(Reuters) -- Western European new-car sales rose 8.9 percent last year, boosted by strong growth across all five major markets but the region will likely need a continued recovery in southern markets to drive growth this year, industry experts said.
Full-year registrations rose to 13.2 million in 2015 based on national data and estimates compiled by LMC Automotive. In December, sales rose 14 percent to 1.05 million cars.
Analysts predicted western European growth this year will need to come largely from further recovery in Mediterranean countries.
"We are going for 5 percent growth [in western Europe in 2016] and that's largely focused in southern Europe and partly in France," Exane BNP Paribas analyst Dominic O'Brien said, citing Italy and Spain as key growth areas.

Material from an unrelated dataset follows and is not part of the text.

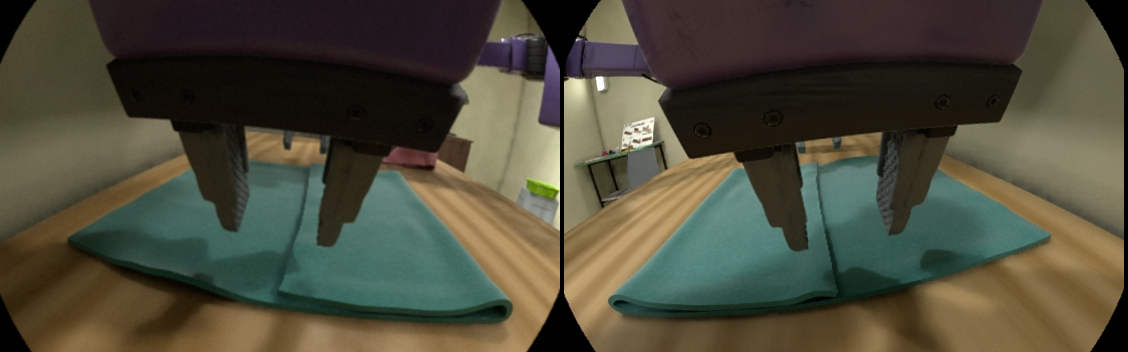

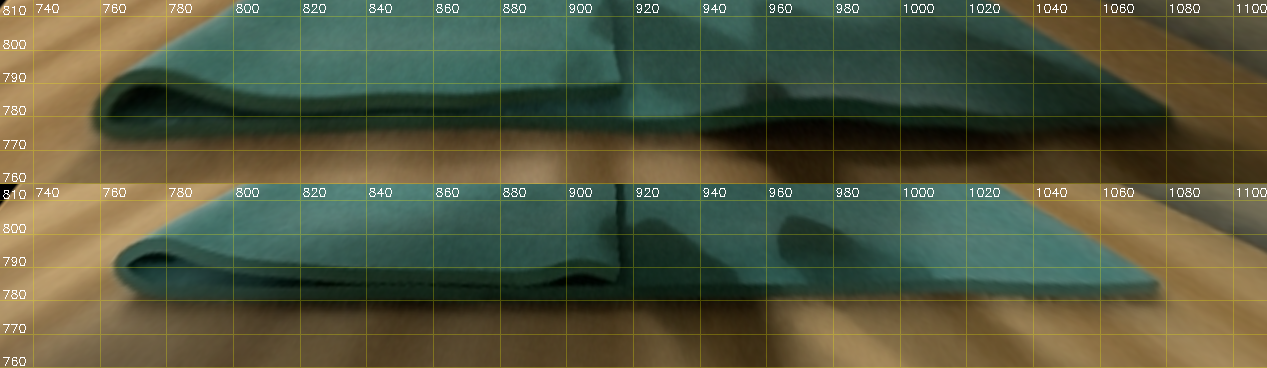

The two countries recorded the biggest rises among the five major western European markets last year. Spain's economy has shown signs of a recovery over recent months, though an inconclusive election result in December could jeopardize growth. Italy's economy also improved in 2015.
Italy sales jumped 16 percent to 1.57 million last year, while Spain surged 21 percent to 1.03 million.
LMC said there was unusually high demand in December in the UK, which saw its full-year sales rise 6.3 percent to an all-time high of 2.63 million, and in the Netherlands, where the loss of a tax rebate on some popular models from Jan. 1, led to a surge in sales in December.
However, UK sales are likely to be flat this year, industry association SMMT said.
In Germany, registrations in 2015 rose 5.6 percent to 3.21 million while France climbed 6.8 percent to 1.91 million.
Exane's O'Brien said Renault and Daimler were likely to be among the best performers this year. "You've still got quite good sales momentum at (Daimler-owned) Mercedes ... and Renault are launching new cars in new segments at the moment," he said, pointing to the new Renault Megane and Scenic models due this year.